Ante todas estas caídas y balones fuera me pregunto, ¿Algún responsable cultural ha pensado como hacer activa la cultura valenciana? ¿Se ha pensado en sentarse con el sector para ver qué necesidades tiene? ¿Pelean en sus respectivas reuniones presupuestarias por sus partidas o van con los brazos caídos ante los recortes que Economía hace? ¿Creen de verdad en la cultura de aquí? ¿Saben cómo potenciarla en tiempos de crisis?
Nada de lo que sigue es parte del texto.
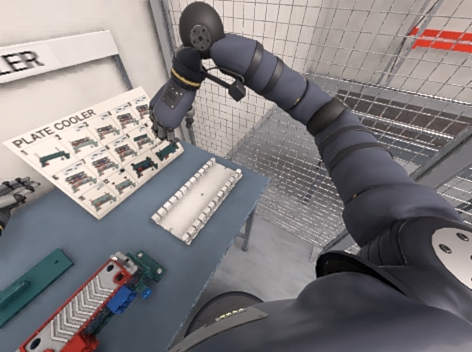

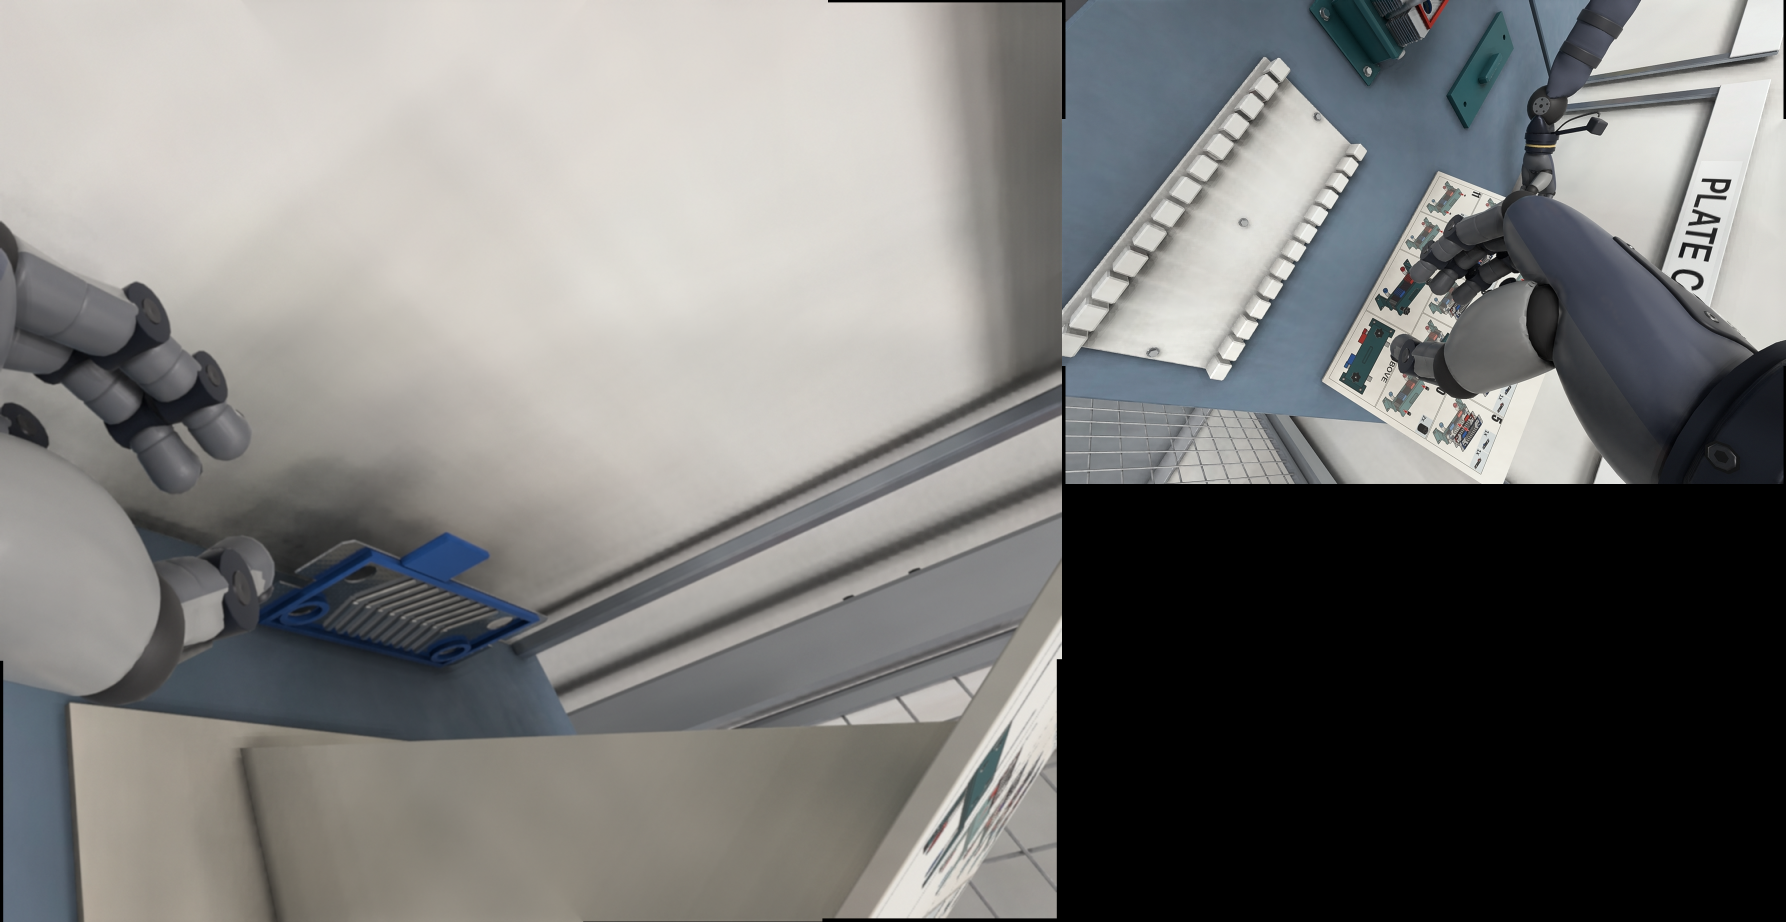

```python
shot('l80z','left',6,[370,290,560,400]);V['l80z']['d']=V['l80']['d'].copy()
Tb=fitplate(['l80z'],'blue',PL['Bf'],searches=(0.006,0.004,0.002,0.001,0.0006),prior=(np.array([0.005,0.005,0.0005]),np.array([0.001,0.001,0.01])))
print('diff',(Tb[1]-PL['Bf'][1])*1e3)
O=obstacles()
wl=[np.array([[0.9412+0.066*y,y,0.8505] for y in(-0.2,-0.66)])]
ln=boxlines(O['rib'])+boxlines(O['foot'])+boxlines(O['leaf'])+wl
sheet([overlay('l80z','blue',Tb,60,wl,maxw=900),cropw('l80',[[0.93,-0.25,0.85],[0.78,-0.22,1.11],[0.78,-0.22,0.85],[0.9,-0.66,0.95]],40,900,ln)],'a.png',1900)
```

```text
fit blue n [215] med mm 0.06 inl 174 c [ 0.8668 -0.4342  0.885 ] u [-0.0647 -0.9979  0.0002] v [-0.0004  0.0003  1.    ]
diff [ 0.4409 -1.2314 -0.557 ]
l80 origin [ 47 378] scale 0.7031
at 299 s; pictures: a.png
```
Y lo más importante, ¿Saben cómo hacerlo o siguen jugando a ese clásico: “lo que diga el de arriba”?

Aquí en esta Comunidad nunca se ha entendido que era la rentabilidad social y cultural y solo atendíamos a criterios de rentabilidad económica, y, porqué no decirlo, a los criterios del Molt Honorable President de turno y sus cuatro amigos.

Y ocurre que muchos gestores y agentes culturales están cogiendo sus maletas y emigrando, o cambian, cansados, de profesión. Y como creador me pregunto, ante la perplejidad y tristeza que me provoca todo esto: ¿Qué puedo hacer? ¿Qué podemos hacer?

Me gustaría que de una vez empezáramos a revertir este situación. Me gustaría pensar como los porteños lo hicieron en su “Corralito”. Me gustaría pensar en positivo y hacer ver que la cultura no es un valor en alza, ES el gran valor para que cualquier ser humano no dé pasos hacia atrás en la escala evolutiva.

No podemos perder la cultura, porque con ella perderíamos la oportunidad de ser mejores personas, de crecer personal y profesionalmente. Y si esto ocurre, corremos el gran riesgo de acabar literalmente como los hombres de Cromagnon: a hostias.

Un pensamiento en “EL DESCRÉDITO DE LA CULTURA

  1. La cultura no se observa por los políticos más que como rentabilidad económica, y, de hecho, en Andalucía, los socialistas llevan años añadiendo al discurso de defensa de la cultura los conceptos económicos como el turismo y similar. Vamos, que, aunque sé que no es consuelo, no es por aquí estén las cosas mucho mejor que en Valencia.

    Ahora bien, lo duro es que España no tenga una tradición en la que las empresas y hasta los mecenas individuales aporten a posibles iniciativas. Sé que estamos acostumbrados a relacionar “cultura” con “Estado”, pero a la vista de la que se viene encima, se echa en falta que la gente con dinero (mucho dinero) no devuelvan algo a la sociedad.

    Claro que aquí muchos ricos son procedentes de pelotazos que desde luego no incluye la cultura como concepto relacionable.